I see confidence as the main thing. And the understanding that creativity and intellectual rigour can go hand-in-hand. For me producing good work requires the same energy and focus, whether it is academic or creative work. It can be hard to open your creative ideas to critique, but for my students, I think going through that process and seeing the kind of depth and attention that others are prepared to invest in their ideas comes to be affirming.

What are some standout projects you have seen being produced within the MCI?

I am constantly surprised by my students. Marcus Endicott spent a lot of time talking to me about Virtual Humans, and the experiments he was conducting to build a digital version of himself using off-the-shelf technologies.

Later, I realised that while he was doing that, and just because he could, he had also collated the largest digital repository of literature on that topic in the world. I was also lucky to work with Daniel Phill, who was motivated by the memory loss of his grandmother, to create a VR environment that would help slow memory loss for dementia sufferers. I consider myself lucky for always being involved in beautiful and surprising projects in the MCI.

What drew you to the creative industries?

What drew me to the creative industries was the creative industry itself, rather than the economies that have grown out of them.

I continue in creative pursuits, because despite the low value that we place on them economically and politically, the emotional, spiritual and social payoff is worth it.

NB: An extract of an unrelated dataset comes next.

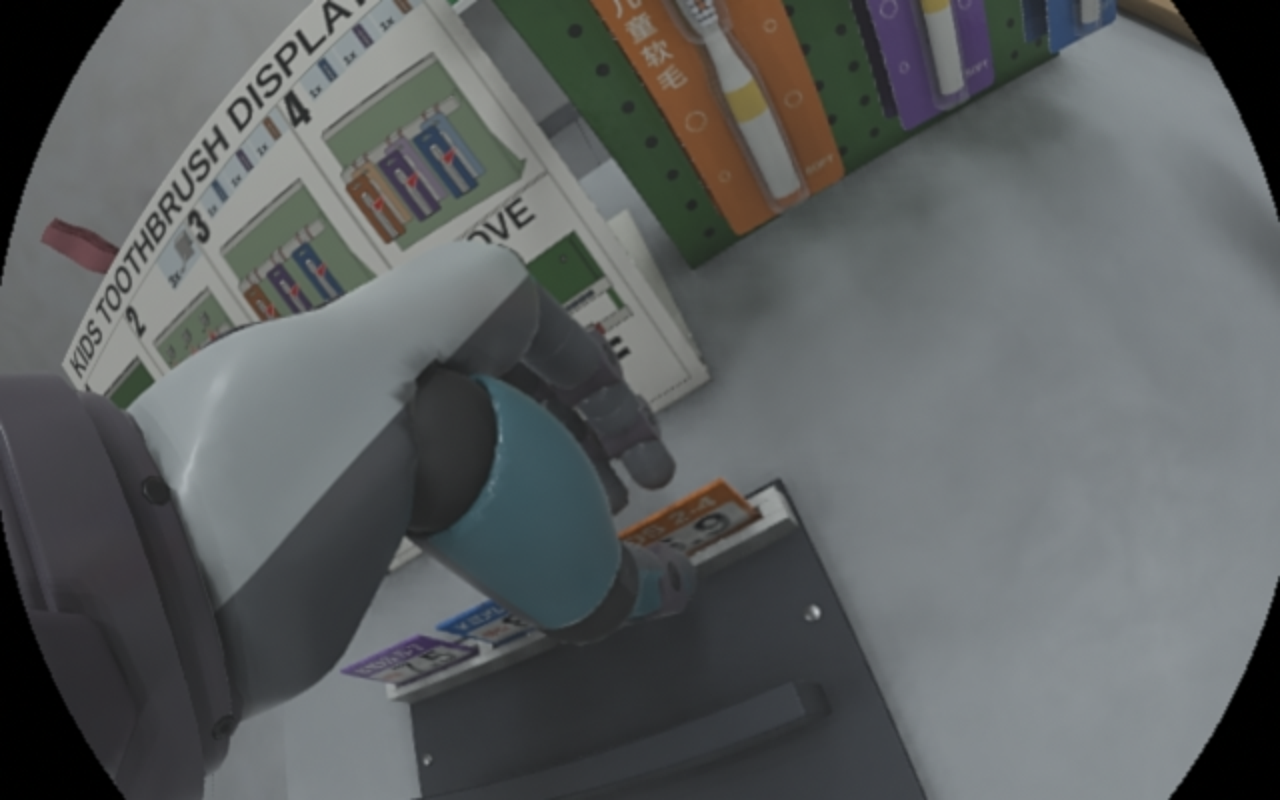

It is a privilege to be involved in that most human pursuits of intellectual and creative labour, and being involved in the intellectual and creative labour of others is a privilege.

Where do you see the future of the creative industries?

I think we are reaching a point with AI where we will start to ask what is valuable as a creative action. I think this might draw more attention to creative making as opposed to creative products, and increasingly a broader understanding of the difference between art and commerce.

Can you speak to the intersection and impact of technology on the creative industries?

Media are technologies that enable us to share our ideas. Language is a medium, so is a pencil, so is a DAW with all the latest plugins.

Technology can be exciting, but what is useful in the creative industry still comes down to the power of the idea. A technology used for its own sake is ultimately hollow.


 

Toby completed a Doctor of Philosophy in 2015 through the Queensland Conservatorium Griffith University. His research deals with the ethics of interculturalism, cultural appropriation and musical hybridity and examines how meaning is negotiated in intercultural contexts through improvisation. The research stems from his involvement and collaboration with South Indian (Carnatic) musicians in India and Australia over a number of years. This research includes traditional research outputs (conference papers, articles and chapters) and practice-based outputs: the CDs The Carnatic Jazz Experiment (2011) and Rich and Famous (2012).

Research Areas: Ethnomusicology, Musicology, Hybridity, Cultural Difference, Practice-based Research, Research Methods, Composition, Performance, Indian Classical Music, Jazz Studies.